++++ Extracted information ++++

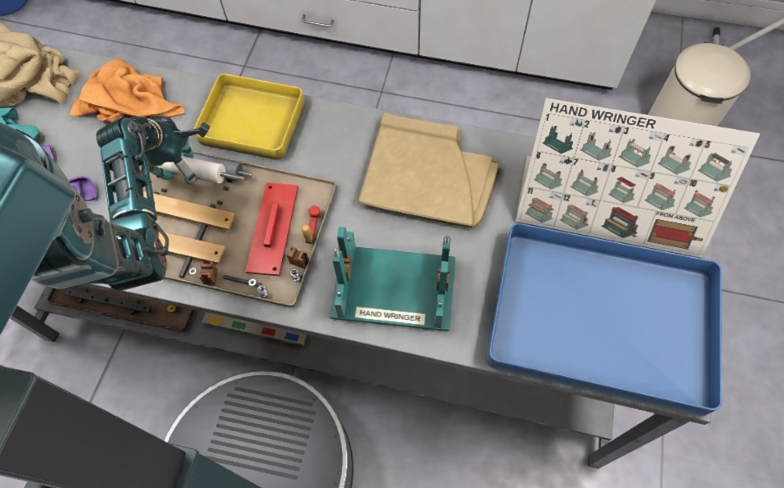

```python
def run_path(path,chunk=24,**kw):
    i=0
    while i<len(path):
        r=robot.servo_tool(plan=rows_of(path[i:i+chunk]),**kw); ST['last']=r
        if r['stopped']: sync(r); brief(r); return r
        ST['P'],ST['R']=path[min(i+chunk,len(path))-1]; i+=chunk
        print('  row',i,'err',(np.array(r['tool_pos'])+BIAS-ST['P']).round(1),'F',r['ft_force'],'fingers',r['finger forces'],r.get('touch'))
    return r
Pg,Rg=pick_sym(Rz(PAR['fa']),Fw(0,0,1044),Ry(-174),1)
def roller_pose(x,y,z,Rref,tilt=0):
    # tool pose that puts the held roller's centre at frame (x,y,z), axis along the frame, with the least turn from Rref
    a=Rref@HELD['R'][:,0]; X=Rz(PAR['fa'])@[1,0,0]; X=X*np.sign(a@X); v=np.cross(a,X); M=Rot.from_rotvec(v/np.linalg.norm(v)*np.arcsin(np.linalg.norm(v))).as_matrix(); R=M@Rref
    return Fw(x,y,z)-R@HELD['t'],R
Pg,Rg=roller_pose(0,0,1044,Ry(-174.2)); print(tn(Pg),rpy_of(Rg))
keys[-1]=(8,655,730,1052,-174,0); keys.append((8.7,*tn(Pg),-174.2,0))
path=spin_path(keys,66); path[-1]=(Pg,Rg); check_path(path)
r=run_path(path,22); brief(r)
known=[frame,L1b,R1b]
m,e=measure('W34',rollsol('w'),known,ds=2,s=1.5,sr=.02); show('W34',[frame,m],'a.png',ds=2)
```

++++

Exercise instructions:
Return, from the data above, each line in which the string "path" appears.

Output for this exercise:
def run_path(path,chunk=24,**kw):
    while i<len(path):
        r=robot.servo_tool(plan=rows_of(path[i:i+chunk]),**kw); ST['last']=r
        ST['P'],ST['R']=path[min(i+chunk,len(path))-1]; i+=chunk
path=spin_path(keys,66); path[-1]=(Pg,Rg); check_path(path)
r=run_path(path,22); brief(r)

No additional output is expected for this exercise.